I was not a huge David Crosby fan, but as these icons leave us we are reminded of their music in our time. And of the people who shared the time, and later time, with us. David, the ex, and I shared a lot together and some of it was not so stellar. We were in college together, and at one point planned a lifetime together. When we talked about that, all those decades later, his comment was: That never would have worked. And he was right. But somehow, I thought our later connection would. I thought so, until it didn't, and when I raised my confusion about this loss with Max he explained it to me, simply and succinctly: His wife is not that into you.

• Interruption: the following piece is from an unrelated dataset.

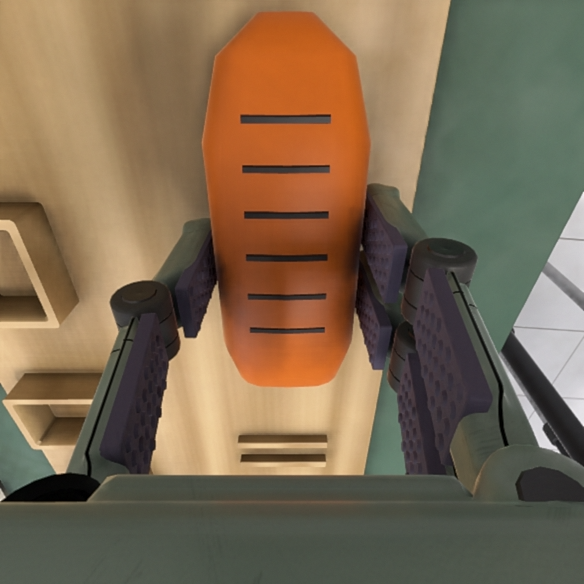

I do wish I still had David (not Crosby, but the other one) in my life. We came of age together and the experience is imprinted on my psyche, if not his. But... We learn to accept where people are in their lives and experiences. And how they might succumb to the pressures of other, more integral relationships in their lives. I am simply and truly grateful for Max and for our connection which enables us to email about David Crosby and Jeff Beck. Was JB in Cream? I asked. And we shared our love of the Cream song, Badge. Somewhere, somewhere, the ex, David, is maybe also thinking about Jeff Beck and David Crosby. Maybe he too is emailing about the loss. Just not with me. And, truly, if God forbid I had to choose, I would always choose to have Max in my life. When I email him, I am 99. A reference we share which is owed to the beloved Mel Brooks' TV show, Get Smart. If that connection went away, I would be devastated. With the loss of the other, I was wounded, and confused. But the loss of our 99 and Max connection? I would not be consoled by Sorry about that, Chief.
PS You have to know Get Smart to get that last sentence. For more about the series, read Lisa Lutz' Spellman books. You will thank me. And you must trust me about this.